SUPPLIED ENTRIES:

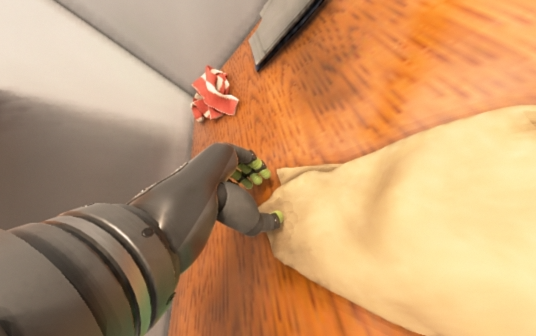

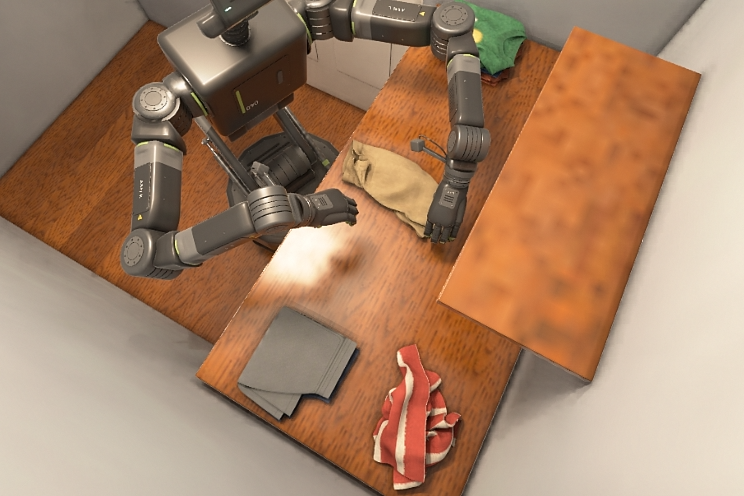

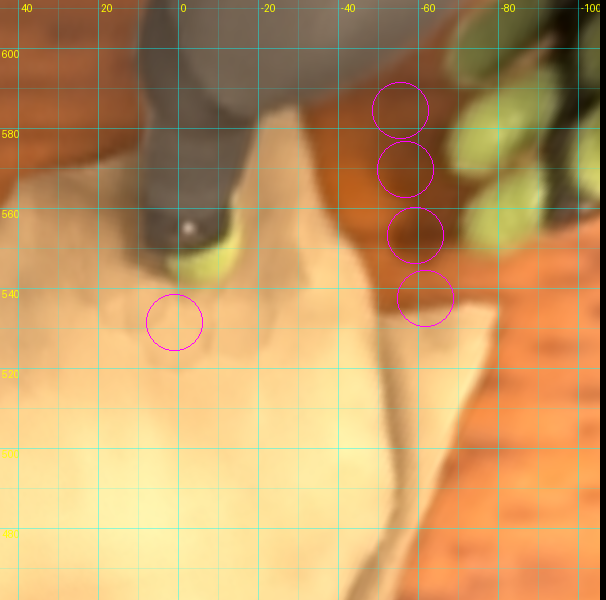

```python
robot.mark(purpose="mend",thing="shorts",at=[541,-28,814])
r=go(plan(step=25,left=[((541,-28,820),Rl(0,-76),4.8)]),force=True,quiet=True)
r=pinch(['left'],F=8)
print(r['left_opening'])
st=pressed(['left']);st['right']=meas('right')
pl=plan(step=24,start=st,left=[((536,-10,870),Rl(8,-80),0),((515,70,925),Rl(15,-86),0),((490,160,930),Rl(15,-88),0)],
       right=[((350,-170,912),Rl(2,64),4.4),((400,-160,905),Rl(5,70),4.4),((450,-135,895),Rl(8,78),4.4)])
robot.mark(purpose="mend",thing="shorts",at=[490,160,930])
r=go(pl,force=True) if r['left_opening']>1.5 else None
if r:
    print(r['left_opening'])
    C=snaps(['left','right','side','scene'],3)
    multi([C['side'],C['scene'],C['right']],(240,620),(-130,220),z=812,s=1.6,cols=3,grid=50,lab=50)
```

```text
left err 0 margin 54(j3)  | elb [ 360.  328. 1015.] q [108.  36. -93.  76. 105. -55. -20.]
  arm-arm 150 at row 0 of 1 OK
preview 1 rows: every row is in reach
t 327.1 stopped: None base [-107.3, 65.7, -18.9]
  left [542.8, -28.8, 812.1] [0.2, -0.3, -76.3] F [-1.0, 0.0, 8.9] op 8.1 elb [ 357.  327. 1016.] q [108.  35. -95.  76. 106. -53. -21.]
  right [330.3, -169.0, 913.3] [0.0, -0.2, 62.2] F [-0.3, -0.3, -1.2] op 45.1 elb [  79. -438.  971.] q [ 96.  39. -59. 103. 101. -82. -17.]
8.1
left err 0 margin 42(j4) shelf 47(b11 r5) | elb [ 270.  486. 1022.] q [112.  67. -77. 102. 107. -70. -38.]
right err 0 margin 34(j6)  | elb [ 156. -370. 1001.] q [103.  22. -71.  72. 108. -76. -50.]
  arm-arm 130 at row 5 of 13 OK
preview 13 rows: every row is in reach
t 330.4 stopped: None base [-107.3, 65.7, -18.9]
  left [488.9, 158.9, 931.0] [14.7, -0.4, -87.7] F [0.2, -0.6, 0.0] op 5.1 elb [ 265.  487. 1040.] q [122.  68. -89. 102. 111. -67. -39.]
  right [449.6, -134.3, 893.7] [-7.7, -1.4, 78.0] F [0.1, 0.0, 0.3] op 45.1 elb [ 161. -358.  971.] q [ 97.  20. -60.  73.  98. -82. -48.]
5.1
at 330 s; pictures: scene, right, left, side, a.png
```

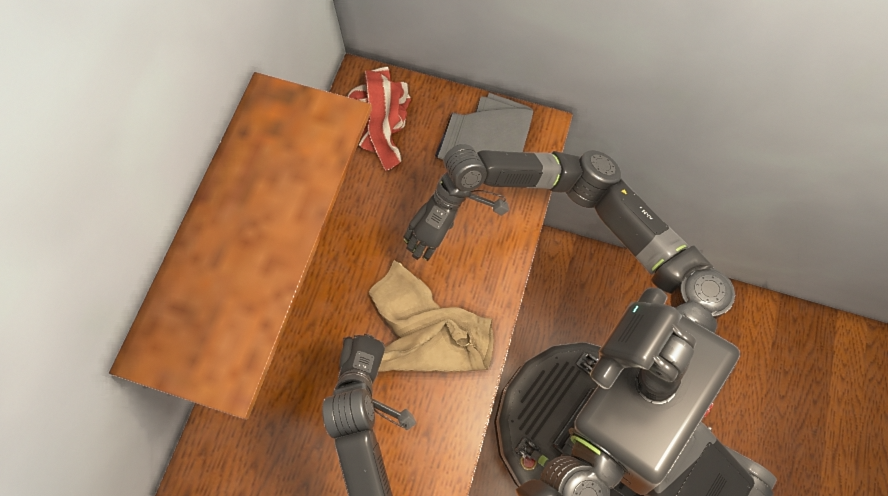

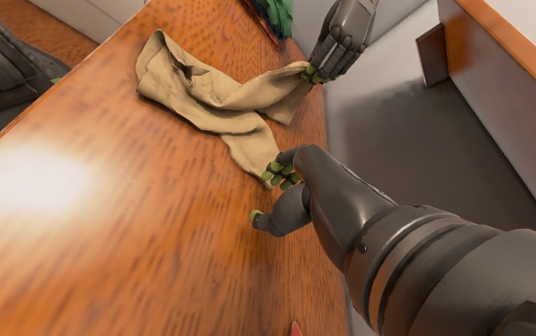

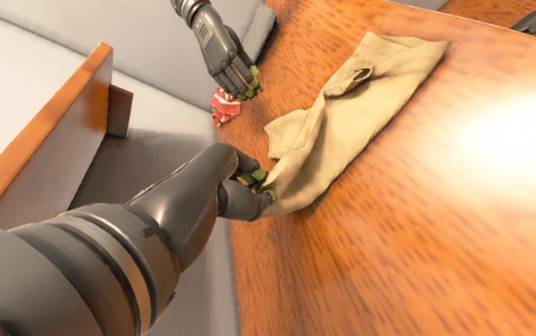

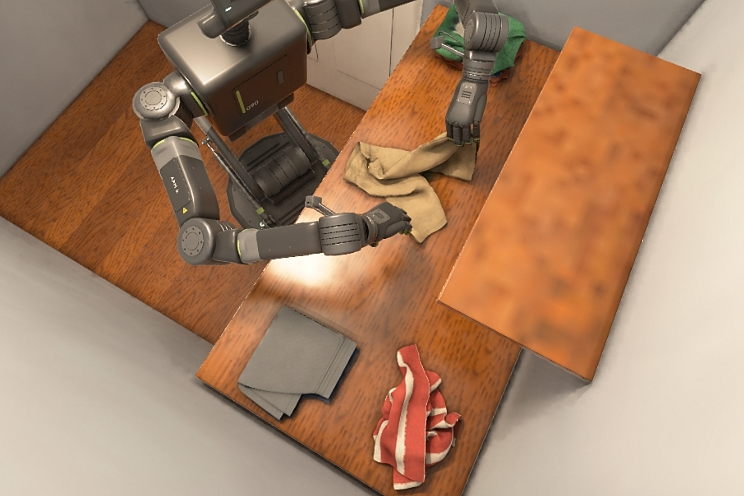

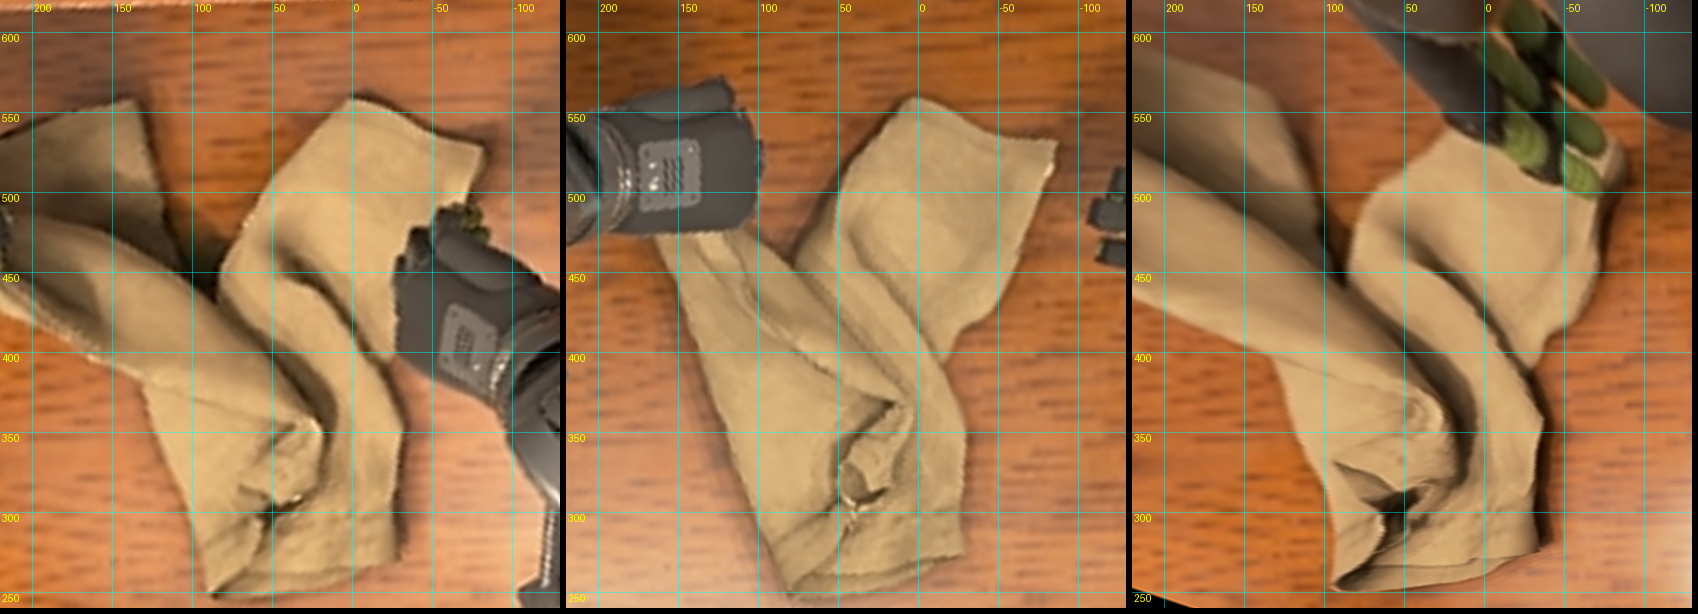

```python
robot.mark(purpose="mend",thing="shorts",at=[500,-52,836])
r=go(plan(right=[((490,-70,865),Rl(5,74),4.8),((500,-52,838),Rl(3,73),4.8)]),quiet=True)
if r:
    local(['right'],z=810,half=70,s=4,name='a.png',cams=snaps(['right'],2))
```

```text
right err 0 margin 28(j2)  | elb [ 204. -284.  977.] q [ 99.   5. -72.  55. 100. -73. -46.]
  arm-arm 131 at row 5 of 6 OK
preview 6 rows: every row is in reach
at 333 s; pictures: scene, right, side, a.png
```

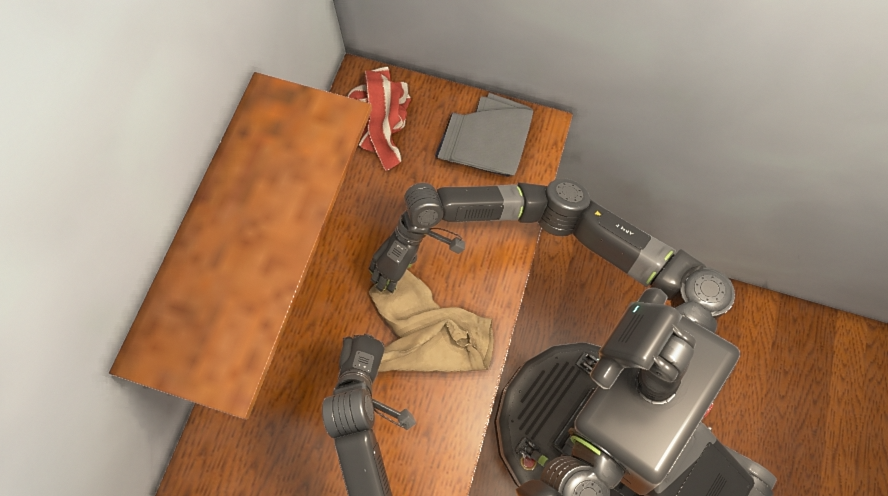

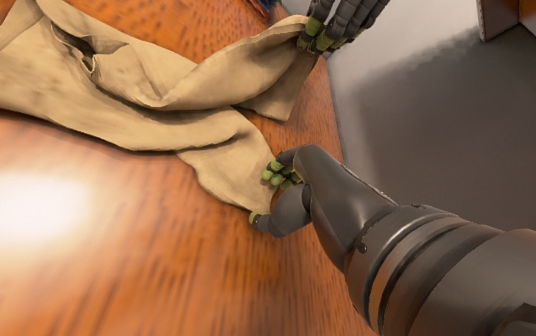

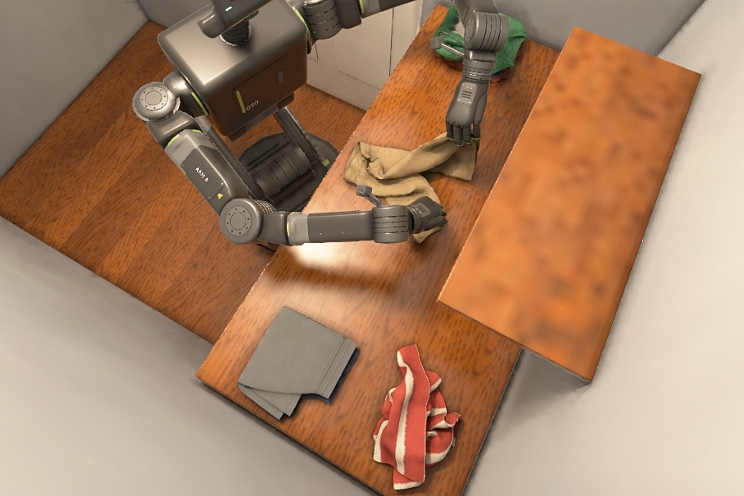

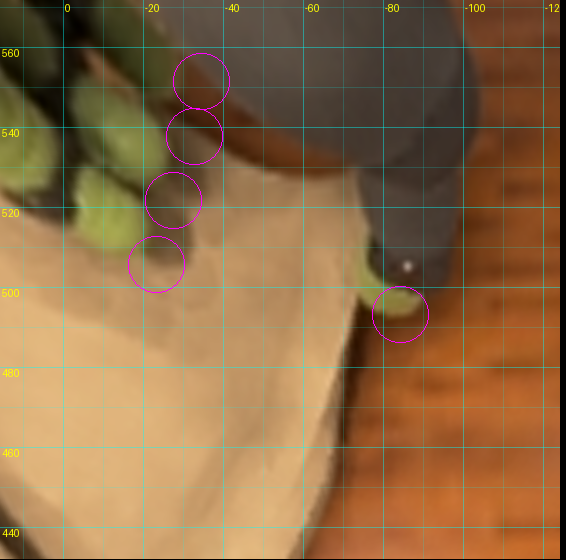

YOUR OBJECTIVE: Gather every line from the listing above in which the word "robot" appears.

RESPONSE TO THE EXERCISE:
robot.mark(purpose="mend",thing="shorts",at=[541,-28,814])
robot.mark(purpose="mend",thing="shorts",at=[490,160,930])
robot.mark(purpose="mend",thing="shorts",at=[500,-52,836])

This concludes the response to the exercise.